Previous diagnostic efforts using imaging and blood levels of CA 19-9, a cancer antigen, have proved inadequate and misleading. Pancreatic cancer does not always produce detectable amounts of CA 19-9 in early stages, leading to false negatives. It also is elevated in other gastrointestinal cancers and conditions.
“We hypothesized that circRNAs might offer diagnostic potential in pancreatic cancer. Recent evidence indicates that circRNAs might have untapped potential as biomarkers for cancer diagnosis and prognosis,” said Caiming Xu, M.D., Ph.D., the study’s lead author and a visiting postdoctoral fellow in Goel’s lab. Xu also is part of the First Affiliated Hospital of Dalian (China) Medical University.
Because they form in a circle, circRNAs are more stable and have longer half-lives compared with linear RNAs, and circRNAs are abundantly expressed in the bloodstream. It has only been in recent years that genetic sequencing technology has advanced sufficiently to precisely detect, process and analyze circRNA.
Using genome-wide expression profiling, researchers undertook a systematic and comprehensive review of patient samples to discover pancreatic cancer biomarkers based on circRNA that could distinguish pancreatic cancer tumors from adjacent normal tissue specimens, especially among those patients with early-stage disease.
‘Robust Diagnostic Accuracy’
Five candidate biomarkers were used to devise a blood-based panel test — a noninvasive, liquid biopsy-based assay — for early detection of pancreatic cancer.
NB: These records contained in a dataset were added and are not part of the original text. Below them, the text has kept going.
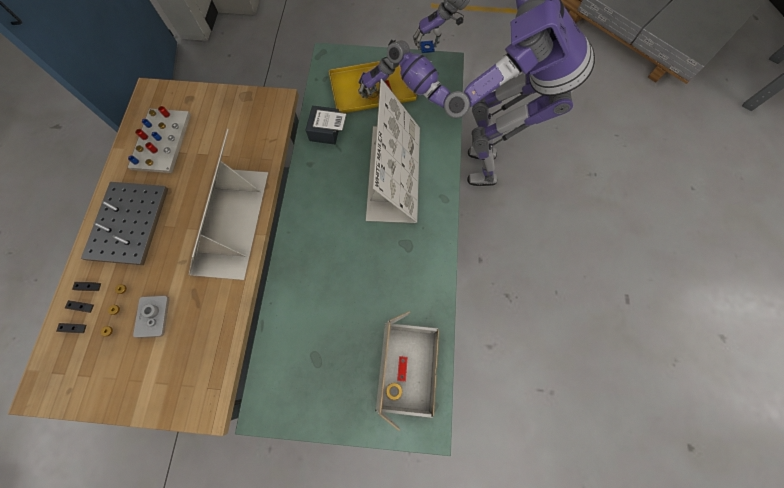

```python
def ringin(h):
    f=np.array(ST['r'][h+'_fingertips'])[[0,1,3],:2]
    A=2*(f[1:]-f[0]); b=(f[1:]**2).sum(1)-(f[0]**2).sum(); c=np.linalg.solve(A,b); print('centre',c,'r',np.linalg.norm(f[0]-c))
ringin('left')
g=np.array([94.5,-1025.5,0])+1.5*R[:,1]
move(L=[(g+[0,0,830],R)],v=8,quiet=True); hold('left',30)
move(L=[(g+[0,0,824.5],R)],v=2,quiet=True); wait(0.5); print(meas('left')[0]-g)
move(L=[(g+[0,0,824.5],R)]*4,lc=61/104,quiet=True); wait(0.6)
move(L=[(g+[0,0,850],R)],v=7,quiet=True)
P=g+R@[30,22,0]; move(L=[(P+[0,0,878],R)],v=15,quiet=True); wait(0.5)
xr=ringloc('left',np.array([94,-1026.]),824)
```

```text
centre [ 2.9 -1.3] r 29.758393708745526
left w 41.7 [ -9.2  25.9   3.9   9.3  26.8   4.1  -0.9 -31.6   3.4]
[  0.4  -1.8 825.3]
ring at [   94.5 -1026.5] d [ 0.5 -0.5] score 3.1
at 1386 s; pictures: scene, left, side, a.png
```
The test “exhibited robust diagnostic accuracy,” according to the study. The predictive performance of these biomarkers “improved remarkably” when analyzed in conjunction with CA 19-9, the study said.
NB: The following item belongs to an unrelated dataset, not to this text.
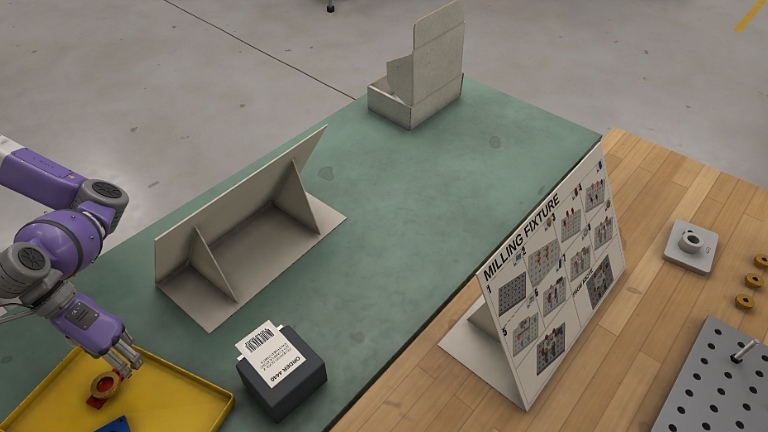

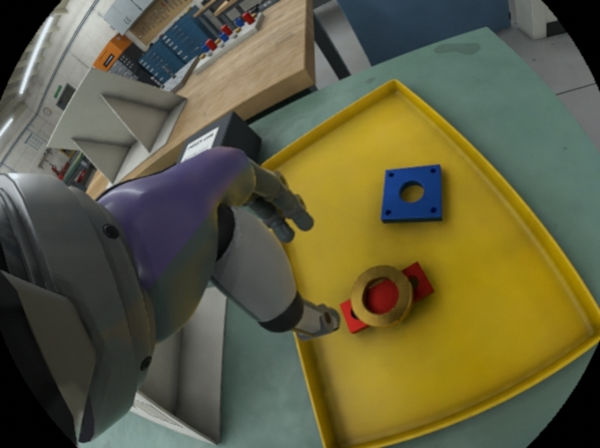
Blood-based liquid biopsies have multiple advantages over tissue-based traditional biopsies, including their noninvasiveness, ease of sample collection and accurate results, which can be exploited as an important tool in the early detection of cancers and patient disease management.
“When pancreatic cancer is caught early, the chance of survival is so much greater than when diagnosed in the advanced stage. Therefore, there is a great need to develop novel ways to detect pancreatic cancer,” said Erkut Borazanci, M.D., research director of the Cancer Research Division at HonorHealth Research Institute, and one of the study’s authors.
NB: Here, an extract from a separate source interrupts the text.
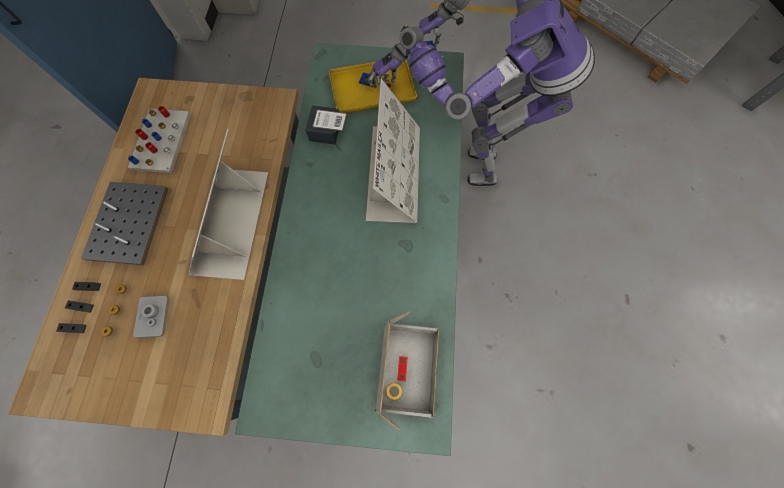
“By collaborating with City of Hope, TGen and other centers working together, we are making strides where we hope for a future reality in which pancreatic cancer is detected early, and that we are talking about cures for more people,” Borazanci said.
Study researchers, all part of the Pancreatic Cancer Detection Consortium, concluded that additional tests should be conducted to determine if there are any differences due to patients’ age, sex or other factors: “Although the performance seems promising, further investigation is warranted for our circRNA-based panel of biomarkers to be found eligible as a reliable clinical test.”
Nearly a Decade in the Making
Still, the results of this study go a long way toward achieving the goal of better cancer diagnostics, said Daniel Von Hoff, M.D., a distinguished professor at TGen and one of the study’s authors. Von Hoff has worked for nearly a decade with Borazanci to discover a way to detect pancreatic cancer in its early stages.
“Perfecting a method of early detection for this extremely aggressive cancer would be a substantial step in providing better care for patients with pancreatic cancer,” Von Hoff said. “It could also be the basis for eventually developing early-detection tests for other cancers, as well.”